= Cincinnati Commercial Tribune =

American daily newspaper (1896–1930)

The Cincinnati Commercial Tribune was a major daily newspaper in Cincinnati, Ohio, formed in 1896, and folded in 1930.

The Commercial Tribune was created in 1896 by the merger of the longstanding Commercial Gazette and newcomer Cincinnati Tribune. Murat Halstead was a well-known editor of The Commercial and The Commercial Gazette in the 1860s-1880s. A representative of John Roll McLean, owner of The Cincinnati Enquirer, acquired the paper in 1911, and continued to operate it as a Republican paper (as opposed to the Democratic Party slant of the Enquirer). The decline in Republican fortunes and the financial situation of the paper in general led to its close in December 1930.

==History==

The Cincinnati Commercial debuted on October 2, 1843. The original publishers were Greeley Curtis and Hastings. Hastings did not stay long with the paper, and Curtis later brought on his brother-in-law J.W.S. Browne as a partner.

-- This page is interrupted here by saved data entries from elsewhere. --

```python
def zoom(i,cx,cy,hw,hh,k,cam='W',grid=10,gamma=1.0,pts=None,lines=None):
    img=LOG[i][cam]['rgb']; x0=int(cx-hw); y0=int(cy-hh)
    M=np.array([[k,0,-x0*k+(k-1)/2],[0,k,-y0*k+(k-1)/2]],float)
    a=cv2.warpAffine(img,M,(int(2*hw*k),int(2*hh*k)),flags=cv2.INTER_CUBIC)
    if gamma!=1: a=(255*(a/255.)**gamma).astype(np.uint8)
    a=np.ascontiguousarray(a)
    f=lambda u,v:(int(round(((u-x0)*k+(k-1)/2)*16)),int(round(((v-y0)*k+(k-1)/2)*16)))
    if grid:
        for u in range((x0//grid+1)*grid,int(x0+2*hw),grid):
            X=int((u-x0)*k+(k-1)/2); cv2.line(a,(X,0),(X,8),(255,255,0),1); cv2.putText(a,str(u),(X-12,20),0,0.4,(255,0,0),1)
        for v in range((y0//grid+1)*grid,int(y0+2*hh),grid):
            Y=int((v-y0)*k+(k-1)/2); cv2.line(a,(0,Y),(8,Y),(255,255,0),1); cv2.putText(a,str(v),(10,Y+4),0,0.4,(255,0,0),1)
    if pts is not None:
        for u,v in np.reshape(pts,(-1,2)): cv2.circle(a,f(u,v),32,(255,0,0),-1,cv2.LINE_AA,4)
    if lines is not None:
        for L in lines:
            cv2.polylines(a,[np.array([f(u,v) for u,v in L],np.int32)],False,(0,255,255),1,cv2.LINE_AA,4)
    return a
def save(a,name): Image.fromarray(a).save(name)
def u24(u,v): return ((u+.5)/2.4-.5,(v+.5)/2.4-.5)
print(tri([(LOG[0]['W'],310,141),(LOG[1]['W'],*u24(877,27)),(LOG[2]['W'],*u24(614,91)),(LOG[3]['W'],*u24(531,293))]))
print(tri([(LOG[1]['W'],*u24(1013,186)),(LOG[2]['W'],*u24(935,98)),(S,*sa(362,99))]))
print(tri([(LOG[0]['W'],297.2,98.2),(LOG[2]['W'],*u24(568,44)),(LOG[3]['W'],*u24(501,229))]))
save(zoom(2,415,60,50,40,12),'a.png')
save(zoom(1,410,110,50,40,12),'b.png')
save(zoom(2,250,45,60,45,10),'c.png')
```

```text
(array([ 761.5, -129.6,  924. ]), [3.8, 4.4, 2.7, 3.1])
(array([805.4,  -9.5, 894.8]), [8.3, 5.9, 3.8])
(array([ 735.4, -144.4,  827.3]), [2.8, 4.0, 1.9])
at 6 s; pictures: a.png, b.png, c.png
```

Murat Halstead joined the Commercial in 1853, and later obtained some ownership, and a controlling interest by 1867. Partner M.D. Potter bought land to build the Cincinnati Commercial Building at the corner of Fourth and Race in 1859.

==Commercial Gazette==

One of the predecessors of the Tribune, the Commercial Gazette, was created in 1883 from the merger of the Cincinnati Commercial and Daily Gazette.

The Gazette once claimed a lineage dating from the founding of Centinel of the Northwest Territory in 1793, though in reality that entity is considered to have moved to Chillicothe, Ohio with its owner in 1800. More accurately, Thomas Palmer published the first issue of the Cincinnati Gazette on July 15, 1815, which he merged with the pre-existing Liberty Hall later that year, a paper which had been founded in 1804. A daily paper (the Daily Gazette) first appeared on July 25, 1827.